После убийства Кирова Шиваров начал говорить, что хочет уйти с работы и заняться журналистикой. Мы удивлялись - почему, зачем? Он, конечно, знал, почему и зачем, это МЫ не знали. Лишь в 1937 году ему это удалось.
В 1938 году, утром, когда я еще лежу в постели, он входит ко мне в комнату в пальто и в шапке. Визит его для меня полная неожиданность, так как незадолго до этого он был переведен на работу в Свердловск, в газету.
- Что случилось, Николай?
Он вертит шапку в руках.
- Одна добрая душа сообщила мне, что видела ордер на мой арест. Пусть это сделают здесь, чтобы Люси не нужно было таскаться в Свердловск с передачами, мрачно отвечает он".
Он взял с мамы слово, что она будет около Люси, когда это случится... что она заберет к себе Вадика, если возьмут и Люси... что она обратится к помощи Фадеева, чтобы избежать приюта для детей репрессированных... что он надеется на его дружбу...
"Его арестовали через четыре дня. Люси оставили в покое. Когда я пришла к Фадееву и сказала о случившемся, он ответил:
- Арестован, значит есть за что. Даром, без вины у нас не сажают.
Лицо его делается жестким. Губы сжимаются в узкий кружок. Ледяные, светлые глаза смотрят на меня в упор. Он перегибается ко мне через стол и очень отчетливо говорит:
- Не советую тебе вспоминать об этом.
Я отвожу глаза. Позорный, унизительный страх охватывает меня. Уйти, унести ноги - вот чего мне хочется.
Я боюсь его.
Молча я встаю и ухожу, не прощаясь. Он не окликает меня".
"Поздней ночью в июне 1940 года я услышала осторожный стук в застекленную дверь, выходившую в маленький садик. Неясная женская фигура маячит за стеклом.
- Не бойтесь, впустите меня... я от Николая Христофоровича.
Измученная, грязная пожилая женщина сидит передо мною.
- Кто вы? - спрашиваю я, со страхом глядя на нее.

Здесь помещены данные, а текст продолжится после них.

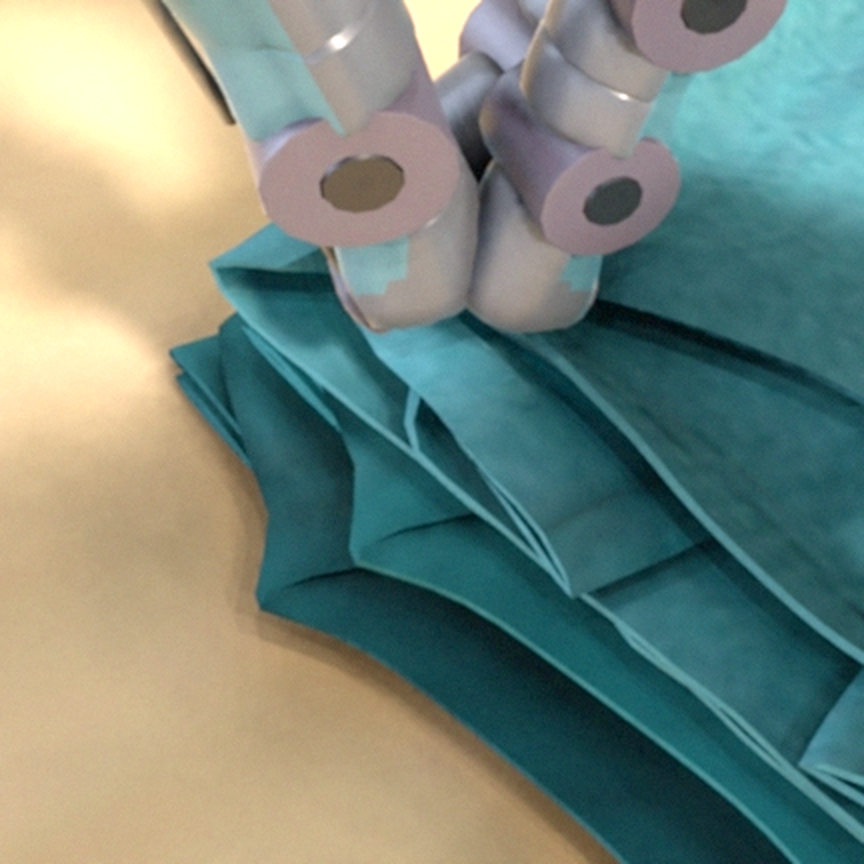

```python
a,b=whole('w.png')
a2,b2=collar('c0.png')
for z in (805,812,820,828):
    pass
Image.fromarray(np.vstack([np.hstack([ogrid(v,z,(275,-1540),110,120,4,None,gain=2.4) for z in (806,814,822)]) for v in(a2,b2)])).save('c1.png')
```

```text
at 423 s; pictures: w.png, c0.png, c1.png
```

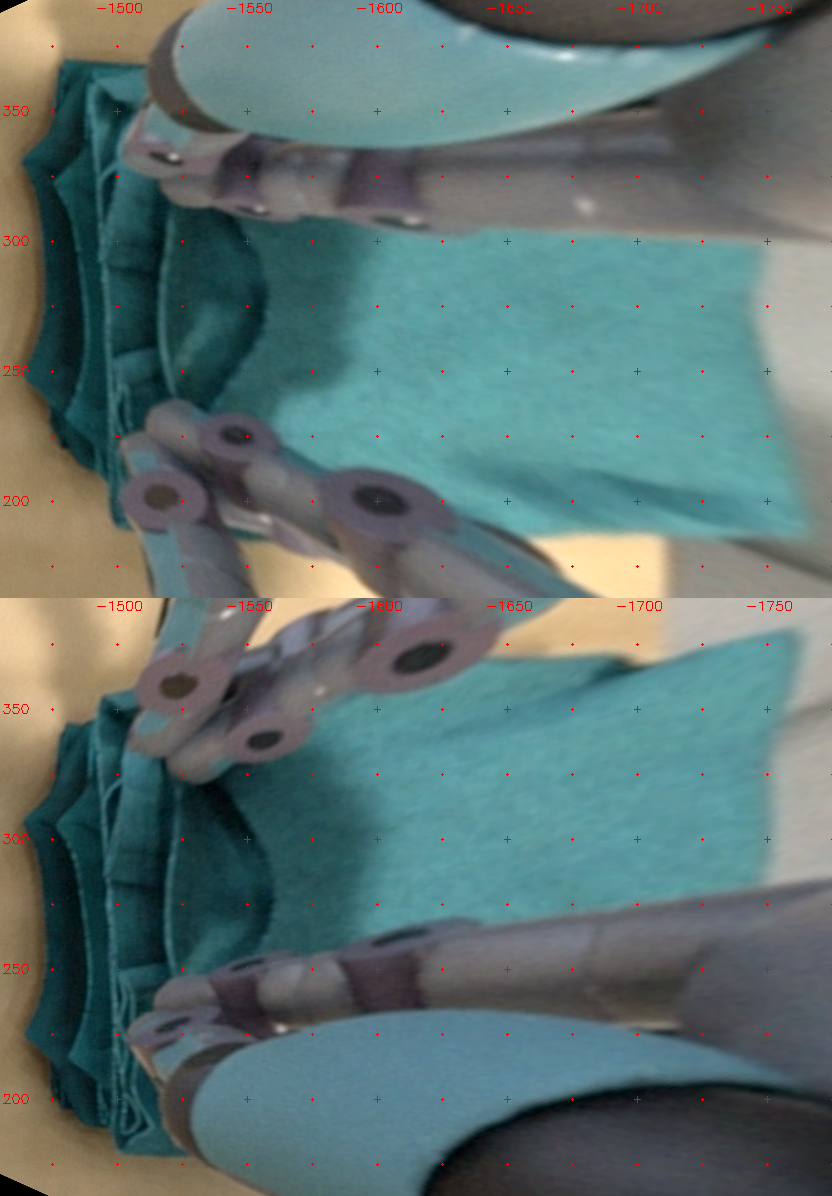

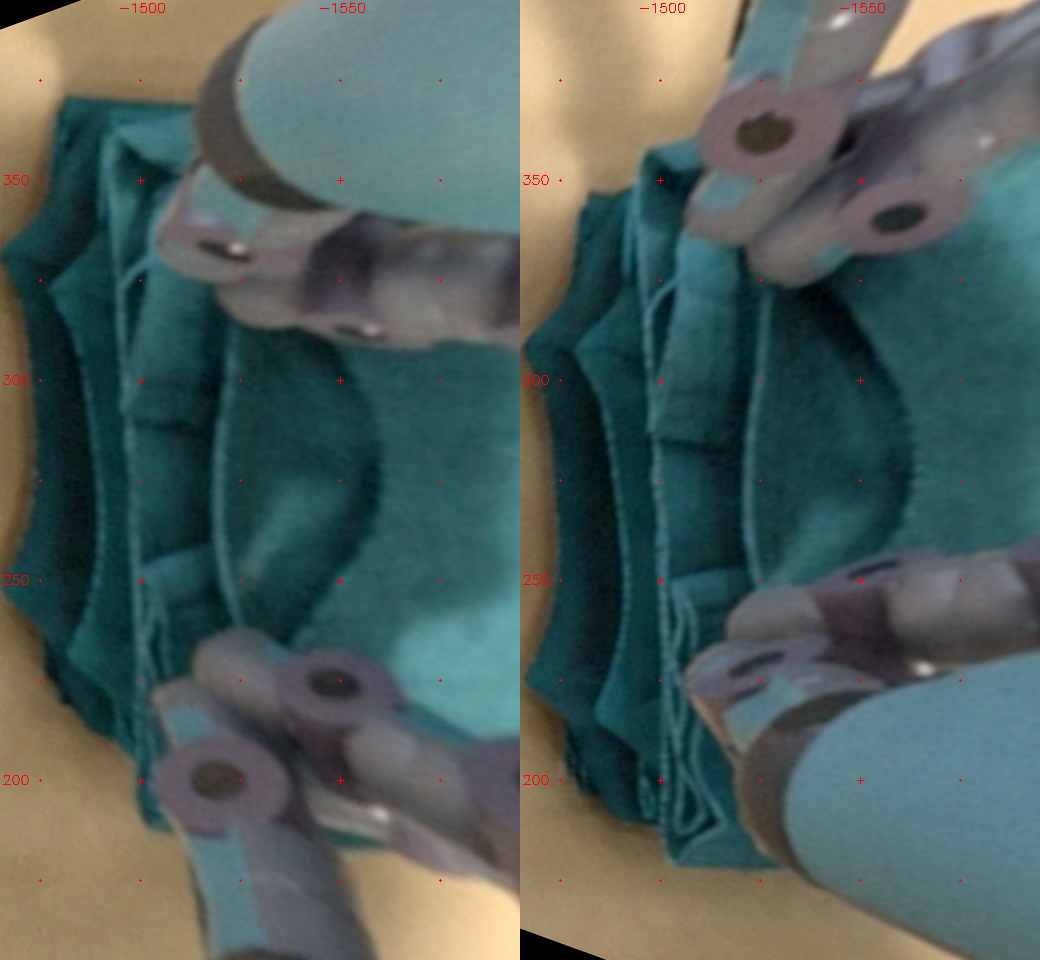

- Мой сын в заключении вместе с ним. Я прямо с поезда, оттуда... Нет-нет, никакого чаю, не надо ничего. Я привезла вам письмо. Он умер. Убил себя.
Я сохранила текст письма:
"Галюша, мой последний день на исходе. И я думаю о тех, кого помянул бы в своей последней молитве, если бы у меня был хоть какой-нибудь божишко. Я думаю и о Вас - забывающей, почти забывшей меня. И, как всегда, я обращаюсь к Вам с просьбой. И даже с несколькими.